Free to Love

I’ve been puzzling over Galatians 5.16 – 18 since last June when the Spring Canyon speaker challenged us to memorize verses 16 – 24. I was rocking along with the Holy Spirit versus sinful nature contest just fine until verse 18 dropped the law of Moses into the mix. 

So I say, let the Holy Spirit guide your lives. Then you won’t be doing what your sinful nature craves. The sinful nature wants to do evil, which is just the opposite of what the Spirit wants. And the Spirit gives us desires that are the opposite of what the sinful nature desires. These two forces are constantly fighting each other, so you are not free to carry out your good intentions. But when you are directed by the Spirit, you are not under obligation to the law of Moses. (Galatians 5.16 – 18, NLT, verse 18 in bold.)
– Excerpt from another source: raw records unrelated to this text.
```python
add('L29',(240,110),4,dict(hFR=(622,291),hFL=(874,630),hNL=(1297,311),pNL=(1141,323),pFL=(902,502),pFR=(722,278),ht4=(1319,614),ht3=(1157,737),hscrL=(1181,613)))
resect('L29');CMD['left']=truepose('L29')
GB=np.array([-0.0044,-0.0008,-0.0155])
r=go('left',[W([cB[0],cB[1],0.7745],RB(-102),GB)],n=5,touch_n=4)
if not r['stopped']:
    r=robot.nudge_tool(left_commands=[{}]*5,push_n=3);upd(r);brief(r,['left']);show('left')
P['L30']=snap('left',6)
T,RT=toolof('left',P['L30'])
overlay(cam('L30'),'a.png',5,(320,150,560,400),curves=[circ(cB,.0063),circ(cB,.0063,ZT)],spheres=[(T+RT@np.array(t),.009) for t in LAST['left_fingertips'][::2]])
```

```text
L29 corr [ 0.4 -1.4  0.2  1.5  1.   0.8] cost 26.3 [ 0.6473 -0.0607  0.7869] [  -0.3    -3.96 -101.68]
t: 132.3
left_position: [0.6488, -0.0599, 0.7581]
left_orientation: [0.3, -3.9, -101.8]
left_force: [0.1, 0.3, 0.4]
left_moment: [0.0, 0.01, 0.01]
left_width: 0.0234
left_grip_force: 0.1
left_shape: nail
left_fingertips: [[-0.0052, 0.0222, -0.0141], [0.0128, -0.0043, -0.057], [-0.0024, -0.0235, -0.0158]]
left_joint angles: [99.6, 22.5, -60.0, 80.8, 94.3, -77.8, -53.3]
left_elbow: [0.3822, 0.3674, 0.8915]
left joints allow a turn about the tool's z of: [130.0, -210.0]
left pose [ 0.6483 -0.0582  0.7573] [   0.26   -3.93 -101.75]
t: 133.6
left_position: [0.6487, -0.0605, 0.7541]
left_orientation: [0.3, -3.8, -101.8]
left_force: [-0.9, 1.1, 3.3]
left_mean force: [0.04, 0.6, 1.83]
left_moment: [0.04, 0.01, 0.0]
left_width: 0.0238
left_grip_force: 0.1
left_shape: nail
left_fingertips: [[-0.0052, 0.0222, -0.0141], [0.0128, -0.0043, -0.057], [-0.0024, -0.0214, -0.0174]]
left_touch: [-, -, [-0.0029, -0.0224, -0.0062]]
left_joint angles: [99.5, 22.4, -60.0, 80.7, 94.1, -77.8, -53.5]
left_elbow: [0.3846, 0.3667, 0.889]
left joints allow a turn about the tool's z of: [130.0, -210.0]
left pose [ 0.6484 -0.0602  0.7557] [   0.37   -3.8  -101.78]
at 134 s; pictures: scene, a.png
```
I’ve been asking myself, how did the law get in there, and what does it have to do with anything? I think I’m beginning to see, and it has to do with what I wrote yesterday about “outside the wall” sins and “inside the wall” sins. Verse 18 may be echoing what Paul wrote to the Romans:

For while we were living in the flesh, our sinful passions, aroused by the law, were at work in our members to bear fruit for death. But now we are released from the law, having died to that which held us captive, so that we serve in the new way of the Spirit and not in the old way of the written code. (Romans 7.5, 6, ESV, emphasis mine)

Sinful passions aroused by the law: I’m beginning to understand that the law arouses sinful passions in two ways. First, there is the universal human tendency to do what we’re told not to do. “Do not throw rocks at this window!” “Where is a rock that I can throw!?” Paul speaks to this tendency in the last part of Romans 7.

But there is another way that law arouses sinful passions: I can be so rigidly passionate about the law that I am angry or hostile toward those who don’t keep it. Westboro “Baptist” Church is an extreme example. In other words, law brings out those “inside the wall sins” I wrote about yesterday. Saul’s zeal for the law led to his violence toward Christians. Religious leaders crucified Jesus.

So verse 18 may be saying, when you’re directed by the Spirit and not under obligation to the law of Moses (or any other law), you’re free to love and be kind to others even when you don’t like their behavior. 

You, my brothers and sisters, were called to be free. But do not use your freedom to indulge the flesh; rather, serve one another humbly in love. For the entire law is fulfilled in keeping this one command: “Love your neighbor as yourself.” (Galatians 5.13, 14, NIV)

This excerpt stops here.